One of the most iconic decks from the early history of Magic: The Gathering is “Erhnamgeddon.” The deck revolves around casting cheap and efficient creatures and then dropping an Armageddon so that your opponent can’t deal with your threats.
France’s Bertrand Lestree finished second place in the 1996 Pro Tour with this version of the deck, though there have been many variants. The format at the time was Standard, “New York Style,” where decks must have five cards from each available expansion in either the main deck or its sideboard.
Every card in the deck plays multiple roles, and its these little synergies that all add up and made it such a powerful competitor. Check it out for yourself.
Bertrand Lestree’s “Erhnamgeddon” Deck List
Bertrand Lestree’s “Erhnamgeddon“
1 Autumn Willow
4 Erhnam Djinn
2 Fyndhorn Elves
2 Llanowar Elves
2 Order of Leitbur
1 Serra Angel
2 Spectral Bears
Other Spells (24)
2 Wrath of God
2 Land Tax
2 Sylvan Library
4 Swords to Plowshares
2 Fellwar Stone
2 Icy Manipulator
1 Ivory Tower
1 Zuran Orb
1 Havenwood Battleground
1 Ruins of Trokair
4 Strip Mine
2 Abbey Gargoyles
1 Black Vise
2 Circle of Protection: Green
2 Circle of Protection: Red
2 Divine Offering
1 Order of Leitbur
2 Whirling Dervish
1 Wrath of God
Cast mana creatures
You’ll begin by dropping mana creatures like Llanowar Elves and Fyndhorn Elves which help you accelerate into threats sooner than normal.

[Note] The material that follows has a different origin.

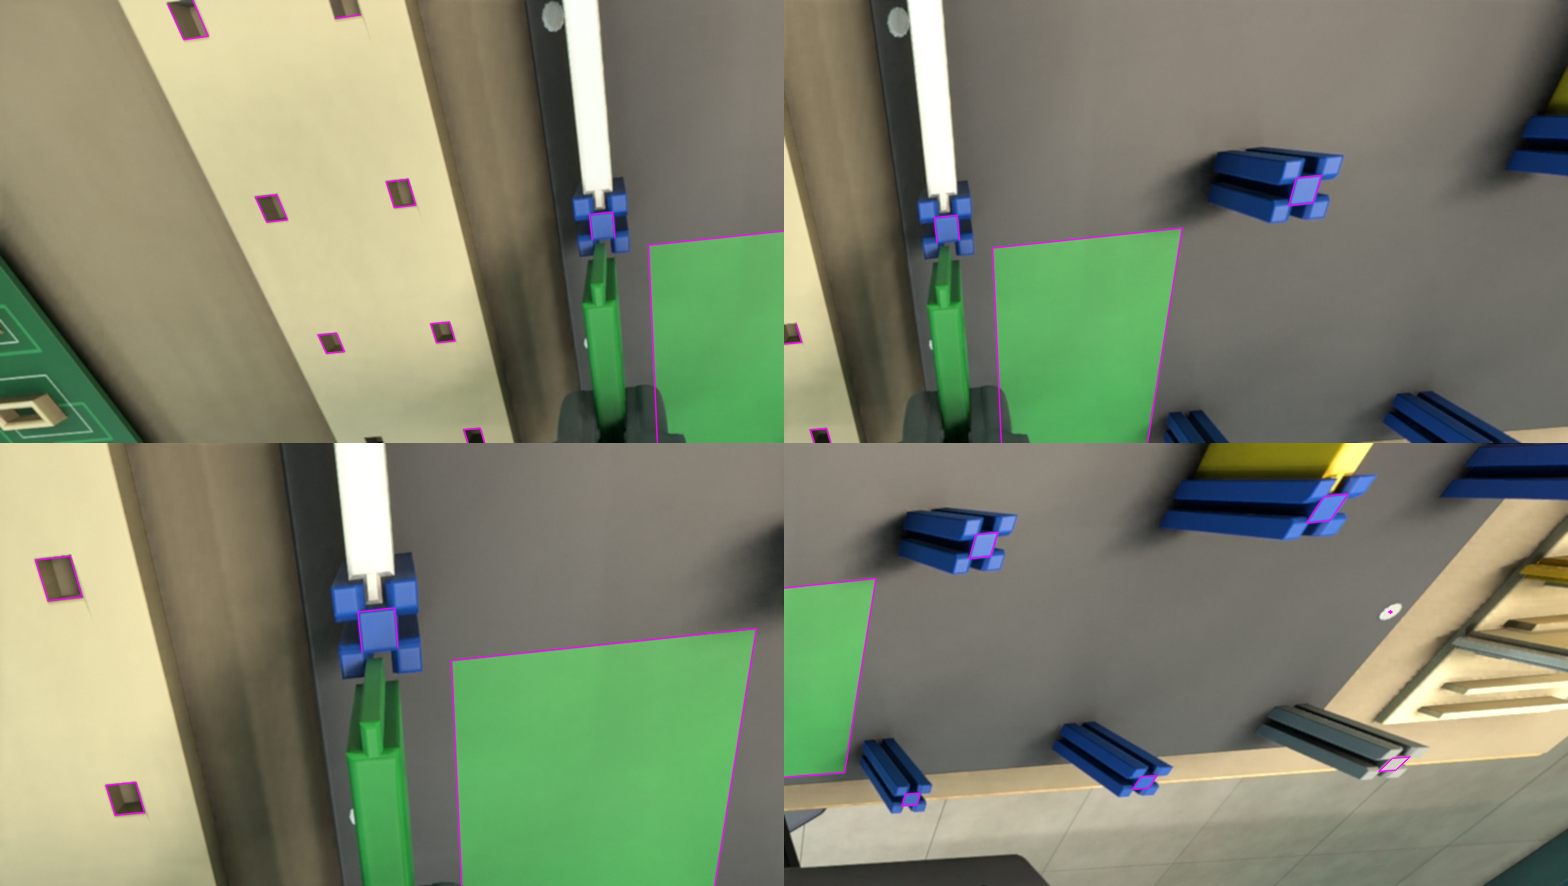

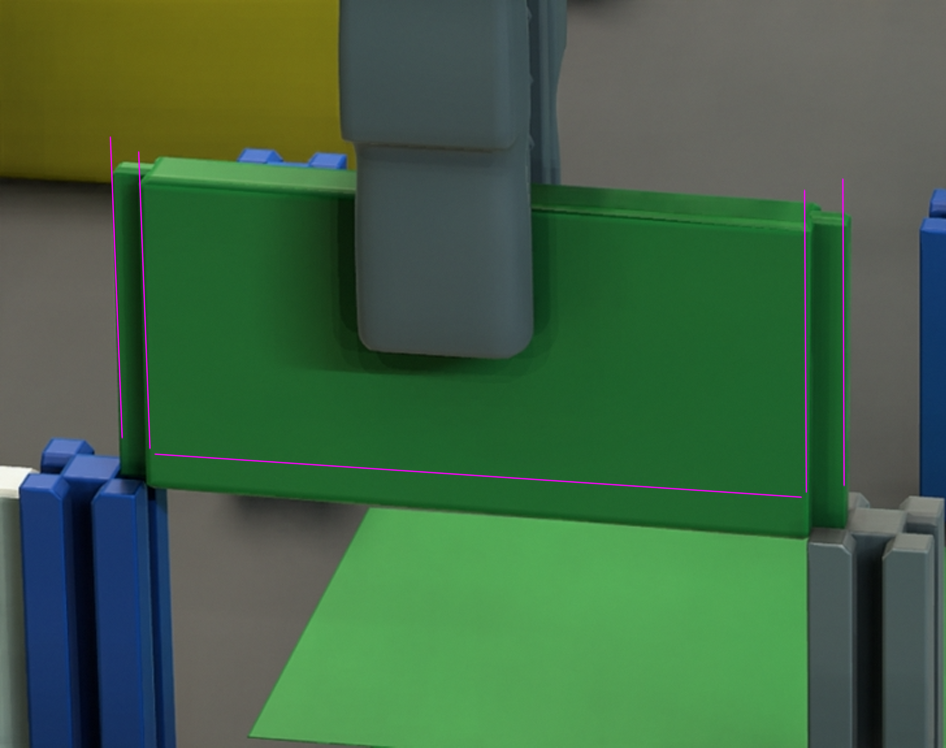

The deck’s early acceleration also allow you to maintain the upper hand after you’ve destroyed all lands on the battlefield by being able to still cast your spells while an opponent cannot.
It won’t matter Fellwar Stone goes temporarily offline after Armageddon, because as soon as your opponent plays a land you’ll be back in business.
Drop a threat
Although Erhnam Djinn is the deck’s marque card and namesake, there’s other nasty threats such as Serra Angel that are just as deadly. One of the reasons Erhnamgeddon was so beloved (or despised, depending on who you ask) was because it transformed a card’s key drawback into a boon.
What does it matter if one of your opponent’s creatures gains forestwalk if you don’t control any forests? It doesn’t.
After you’ve got a threat, it’s time to keep your opponent from being able to cast their spells. With a Land Tax you’ll gain a massive amount of card advantage after your rival plays their first land.
You’ll be able to sacrifice extra lands to Zuran Orb for additional life so that you never miss an activation of Land Tax, thinning your deck so the only thing you draw are business spells.
With so many cards in your hand, you’ll also stay alive with Ivory Tower.
Use cheap removal
Some of the game’s most efficient removal spells were in white. Swords to Plowshares and Disenchant get the job done here.
Icy Manipulator served double duty, keeping an opponent’s best creature at bay or tapping their land so they can’t cast any relevant threats.
If need be you could even cast Wrath of God, then blow up all the land.
Lands are a resource
While Strip Mine after an Armageddon is devastating, it’s easy to overlook the importance Ruins of Trokair and Havenwood Battleground gave the deck. Even though there were just two, they could help power out threats or another Armageddon to keep your adversary locked into a corner.